Comparto aquí la carta abierta de Ania Iglesias, la que fuera segunda finalista del primer Gran Hermano en España, además de modelo y especialista en belleza y bienestar. Para mi, que tengo el placer de conocerla estrechamente, su texto es una extensión en palabras de una mujer de la que destacaría, principalmente, su sencillez, su empatía y la preocupación, que se nota, por su gente. Y eso que podría estar mucho más maleada después de tantos años de tele. Sorprendentemente, ella está ‘limpia’ de malas artes y es, seguramente, mucho más feliz de lo que sería si solo viviera por un minuto de gloria todos los días. Lo sé, puede parecer peloteo pero no lo es. Y cada día que pasa me da más igual lo que penséis los demás -sobre todo si no os conozco-.
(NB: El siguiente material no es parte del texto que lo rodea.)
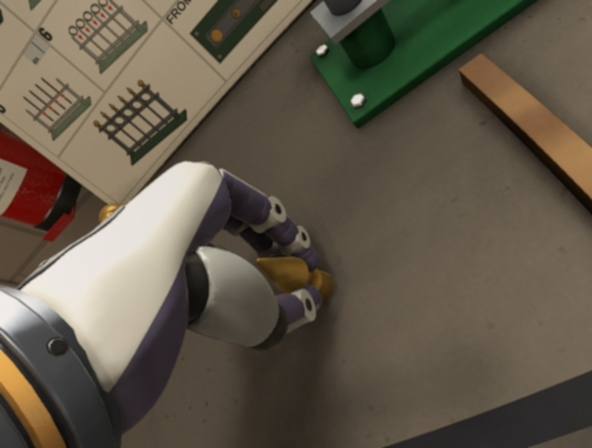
«Hoy soy Valenciana y ayer y antes de ayer y seguramente que mañana.
No quieren culpables, ni fotos, ni visitas, ni consuelo. Tan solo piden que no se les coman las ratas y los excrementos no inunden más el lodo.
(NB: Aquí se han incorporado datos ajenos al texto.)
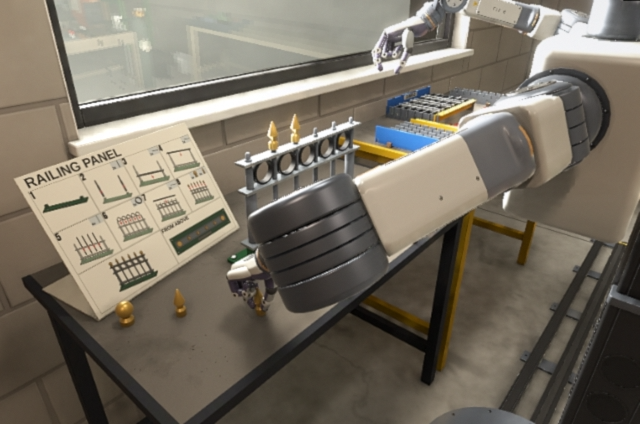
Que desaparezcan los gases amenazantes que emanan de sus garajes, avisando, que lo poco que les queda no se llama esperanza, sino desolación.
Se sienten abandonados a su suerte, en una guerra batida por la naturaleza, quizás provocada por el hombre, que sigue, intentando mantener su poder gracias a su situación.
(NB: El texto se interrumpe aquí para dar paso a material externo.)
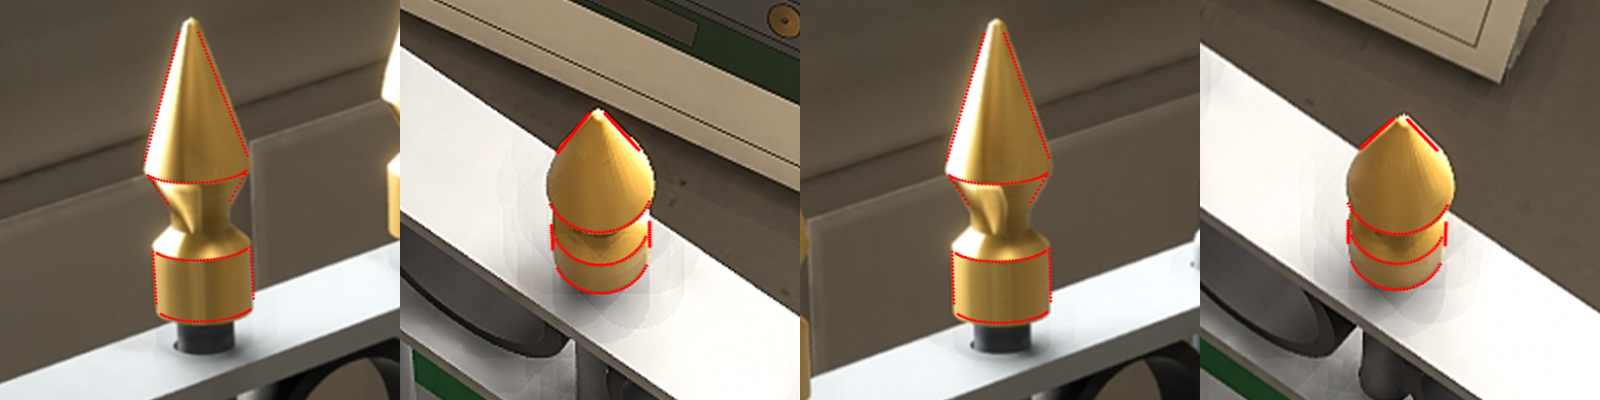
Me lo cuentan ellos, médicos, peluqueros, amigos, actores, empresarios… el abandono por parte de los responsables, en una España que una vez más arrima el hombro para sacar adelante a los suyos, demostrando que no hay fronteras, ni autonomías, ni ideologías. Que la única bandera que sienten es la de ayudar a nuestra tierra, a nuestros vecinos.
Hoy son ellos, los olvidados en el lodo, ayer los olvidados en la lava, hace mucho, los olvidados en el chapapote y mañana podemos ser cualquiera de nosotros los olvidados en un frente, donde nadie gana
Las cifras de desaparecidos son escalofriantes, ojalá no se cuenten por más cientos y, sin animo de alarmar, con la esperanza puesta en un cielo que no deja de tenernos a todos en vilo.
Y esto no ha terminado, pues cuando se limpien las calles del infierno, vendrán las lagrimas del futuro, un futuro que se afronta con más miedo que esperanza.
Cuando llegaran las ayudas a esos autónomos, empresarios, familias…que lo han perdido todo.
Somos incapaces de darles lo mínimo, en la era de la inteligencia artificial, su propio enemigo y paradójicamente el que necesitan para vivir. El agua de la vida.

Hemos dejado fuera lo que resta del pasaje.